Question: If I woke up with one eyebrow mysteriously missing, do I shave the other one to match?
So they call this "a walk of shame" but fuck that...this walk is fantastic. What kind of debbie downer came up with that name?
masturbating is 5million times harder to finish knowing grandma is in the guestroom downstairs. just so you know.
While I was dancing with him in my foil dress he said, "You're like a Chipotle burrito. Don't worry, that's the best complement you could get from me."
His dick looked like E.T.'s finger. It scared me.
When I woke up I had three missed calls from the name 'dream krystals'.... If I remember correctly she was the lady at the drive thru at Krystals and her name was Dream.. She wanted to come to the strip club with us... Do you remember?

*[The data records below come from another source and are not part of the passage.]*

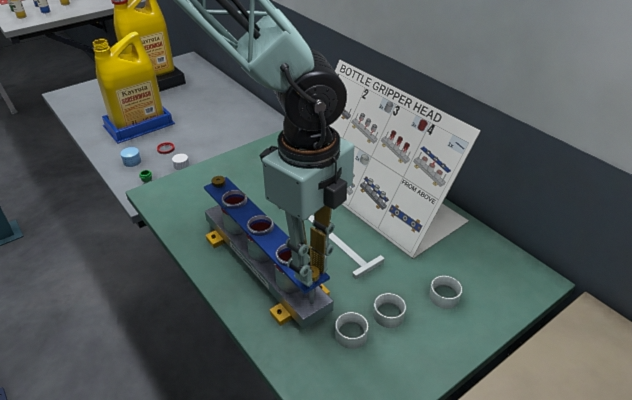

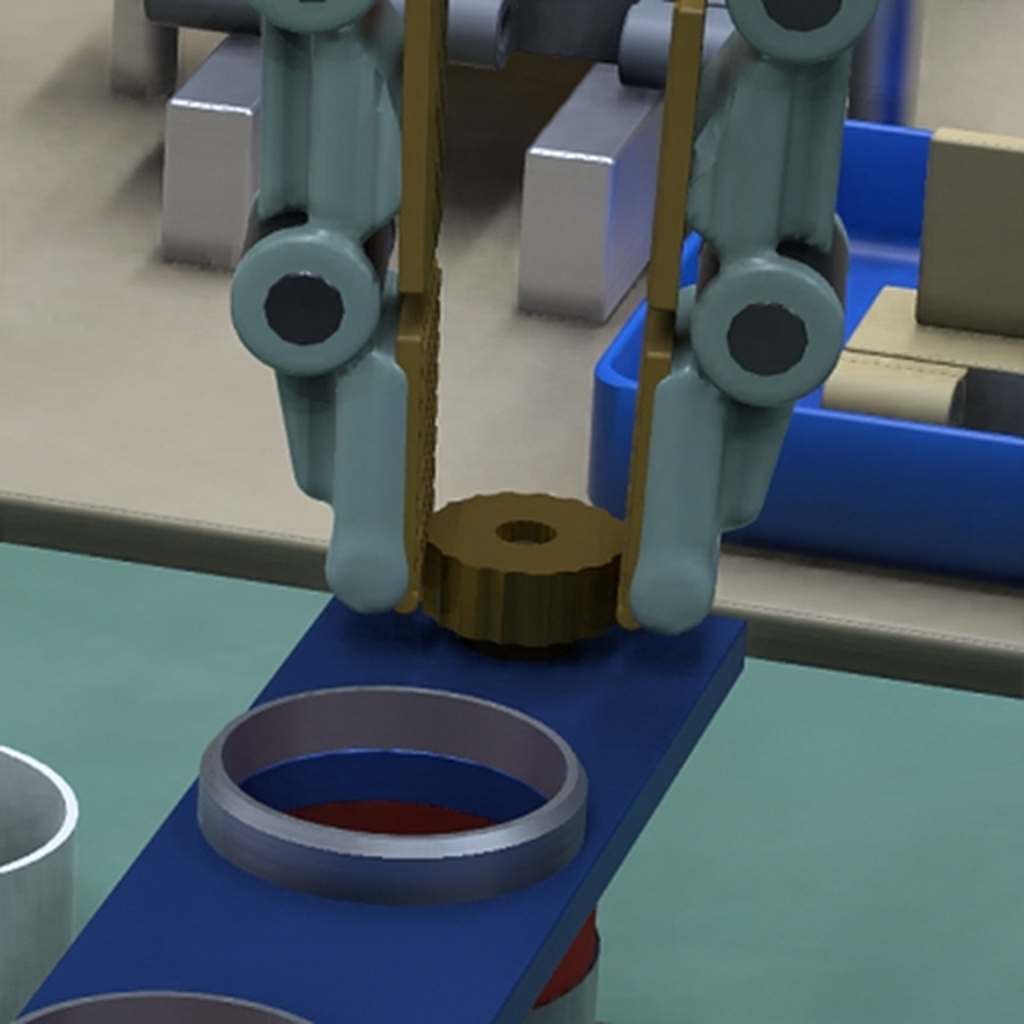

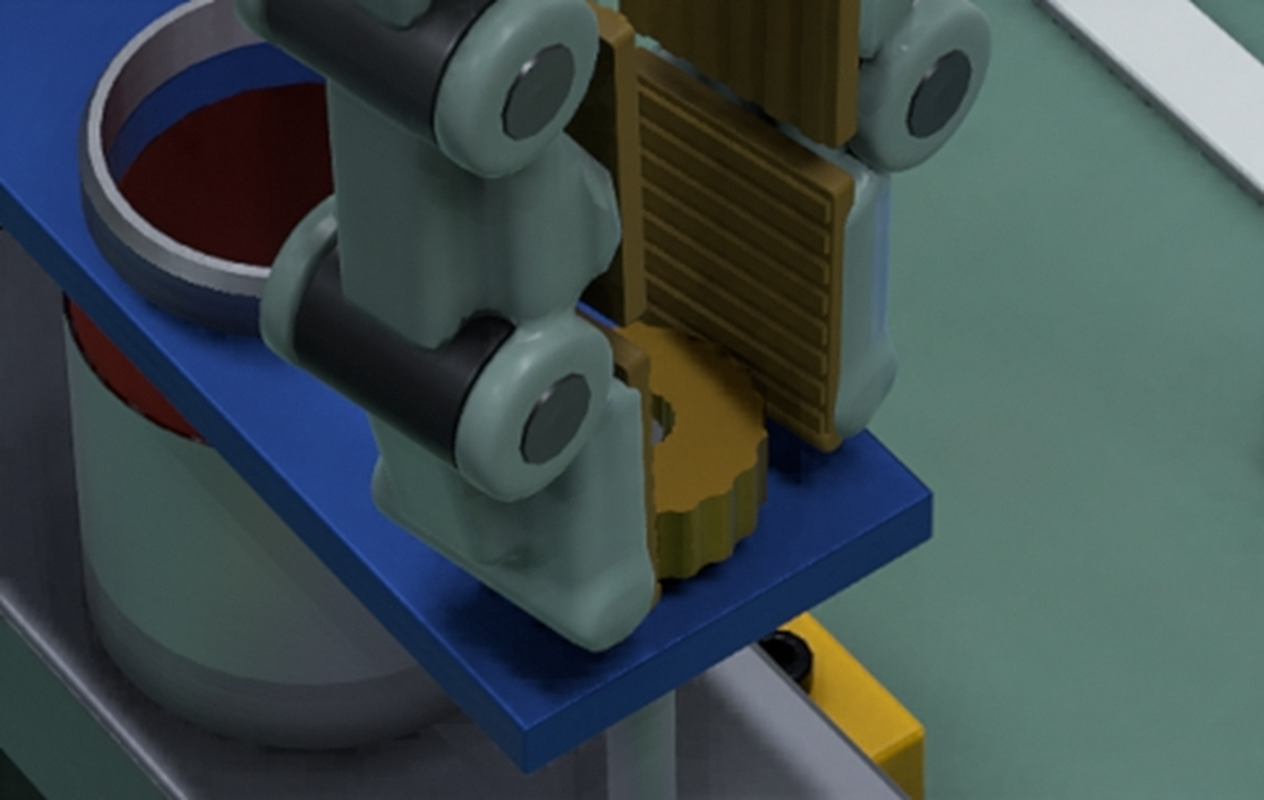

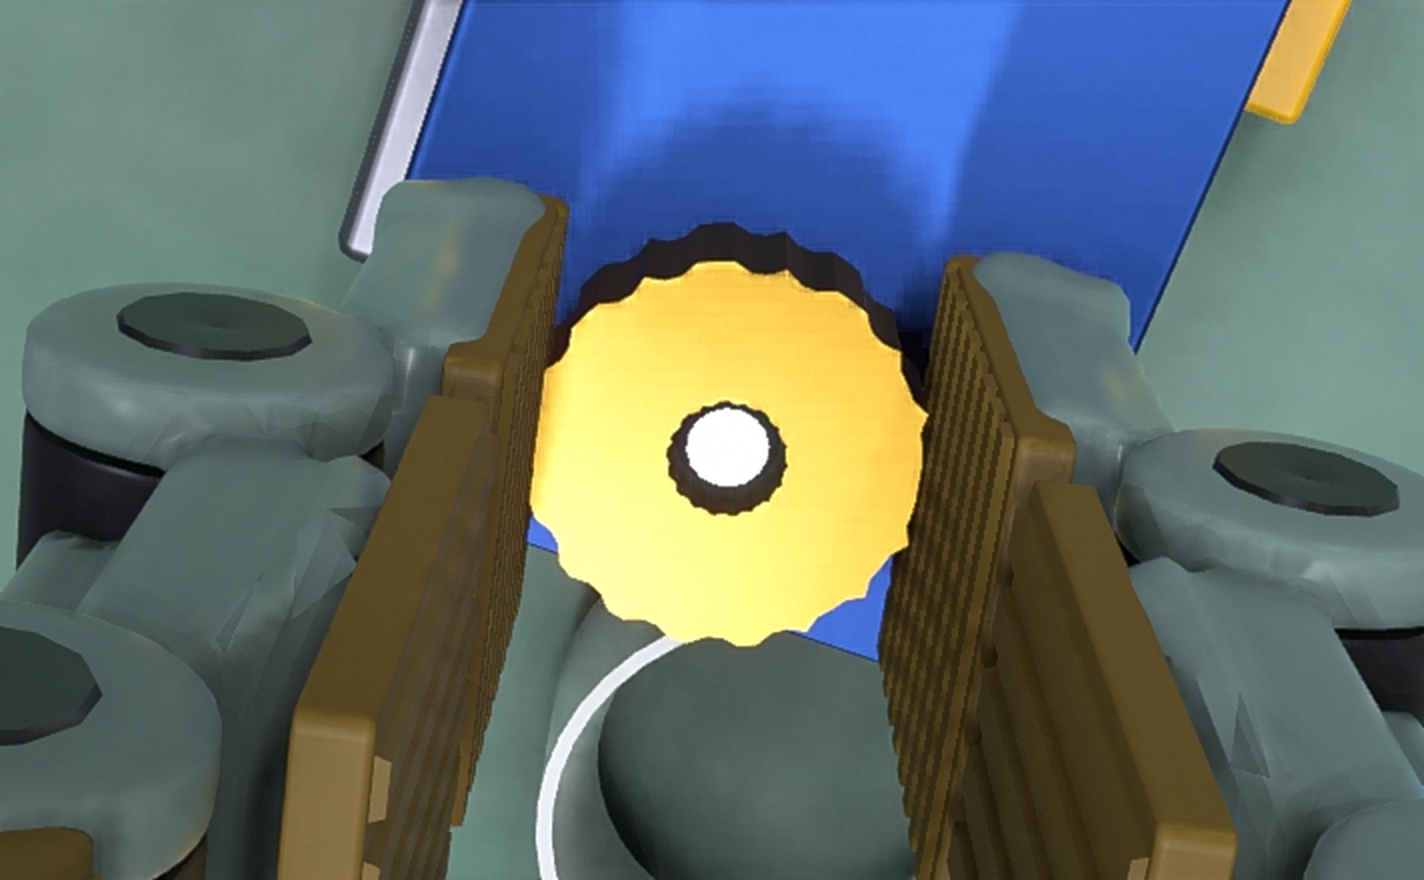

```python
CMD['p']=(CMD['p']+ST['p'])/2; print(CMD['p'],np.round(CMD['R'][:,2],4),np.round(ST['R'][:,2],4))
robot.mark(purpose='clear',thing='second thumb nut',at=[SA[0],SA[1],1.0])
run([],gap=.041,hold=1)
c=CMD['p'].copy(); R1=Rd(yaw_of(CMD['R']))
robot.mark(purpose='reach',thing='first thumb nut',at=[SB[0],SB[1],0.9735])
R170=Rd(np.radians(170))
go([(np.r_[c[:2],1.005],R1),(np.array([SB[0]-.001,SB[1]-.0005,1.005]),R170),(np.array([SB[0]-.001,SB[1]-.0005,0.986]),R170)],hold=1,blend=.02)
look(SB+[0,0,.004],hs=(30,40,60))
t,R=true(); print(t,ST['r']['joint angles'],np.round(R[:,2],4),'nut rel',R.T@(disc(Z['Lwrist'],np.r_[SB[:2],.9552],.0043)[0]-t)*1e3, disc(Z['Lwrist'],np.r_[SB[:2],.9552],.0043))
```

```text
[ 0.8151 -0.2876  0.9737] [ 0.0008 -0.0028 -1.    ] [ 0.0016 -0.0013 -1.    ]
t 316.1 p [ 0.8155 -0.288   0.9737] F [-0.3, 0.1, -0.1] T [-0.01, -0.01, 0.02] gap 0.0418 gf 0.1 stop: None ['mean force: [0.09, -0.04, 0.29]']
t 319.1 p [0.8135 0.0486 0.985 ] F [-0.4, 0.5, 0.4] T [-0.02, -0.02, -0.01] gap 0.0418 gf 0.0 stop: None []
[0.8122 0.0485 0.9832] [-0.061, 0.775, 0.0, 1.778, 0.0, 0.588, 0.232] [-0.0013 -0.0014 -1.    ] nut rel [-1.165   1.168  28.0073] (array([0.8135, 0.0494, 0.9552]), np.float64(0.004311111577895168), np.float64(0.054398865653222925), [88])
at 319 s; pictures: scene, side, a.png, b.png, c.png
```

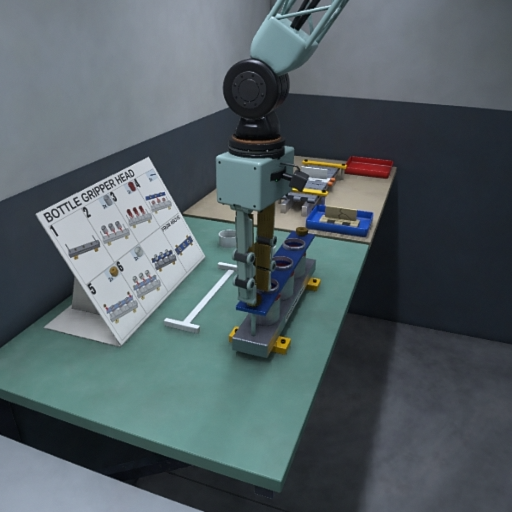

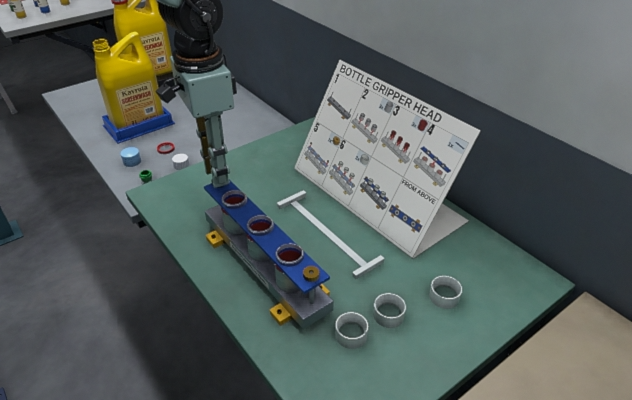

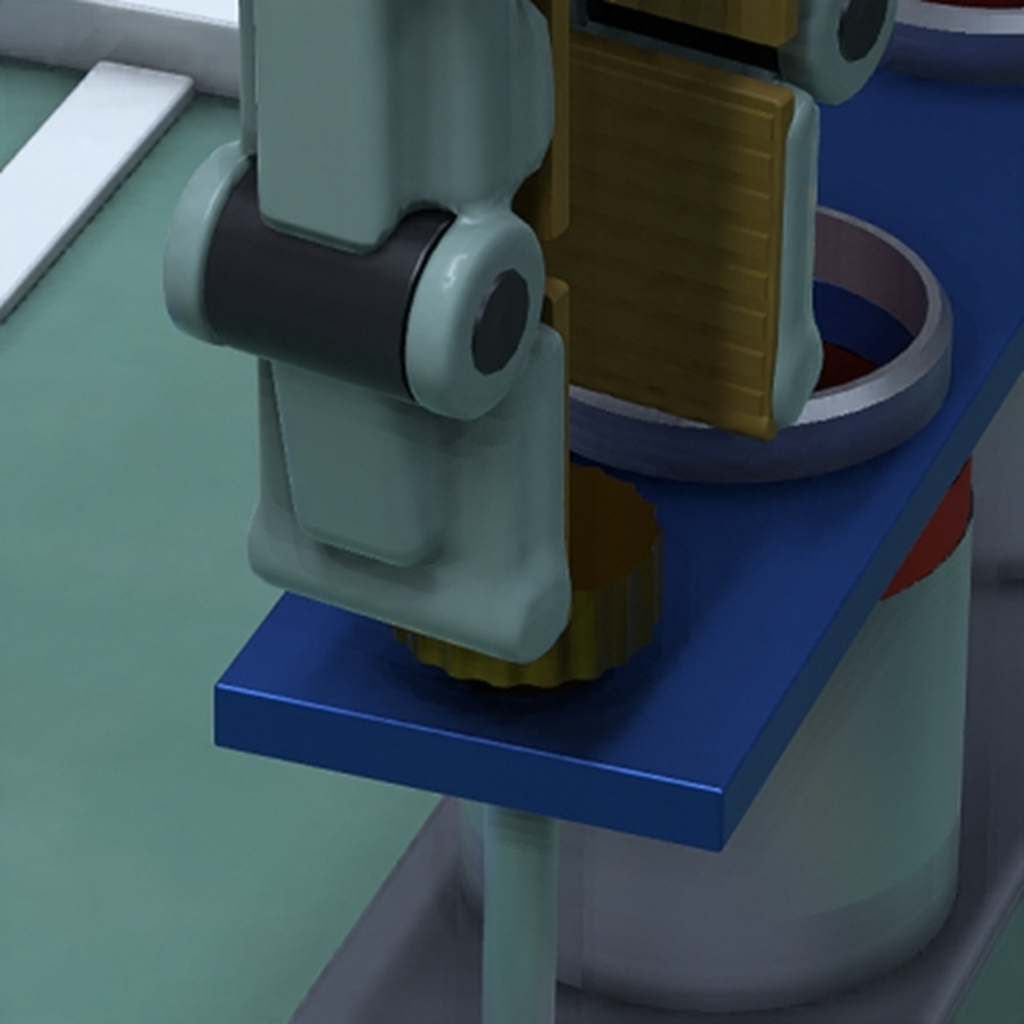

I'm just saying, asking "Are you happy with me?" during a handjob is simply unfair and scientifically inadmissiable.
He has horses apparently. I wonder if we could fuck while riding a horse or if that's too dangerous.
I need to figure out how to tell my doctor that I don't want to fix my possible fertility problems until AFTER I'm done whoring around in my 20s.
Most adult booty call ever. Ha. We got down to business and still got to watch the colbert report.
My parents don't seem to understand that all I want to do over break is smoke in bed and watch Workaholics.
Two drag queens are fighting over me. And yet the night is still getting weirder
Just thinking about this summer makes me feel a slight tingle of an orgasm mixed with a twinge of regret as the cold ghostly feeling of multiple hangovers creep into my body.
I just licked wine off my own thigh. I've hit a new low.
Married dude I had an affair with 10yrs ago was at table next to us at dinner last nite. My mom asked him to take a pic of us & then commented how cute he was as they left. Do I tell her he’s got a huge D too?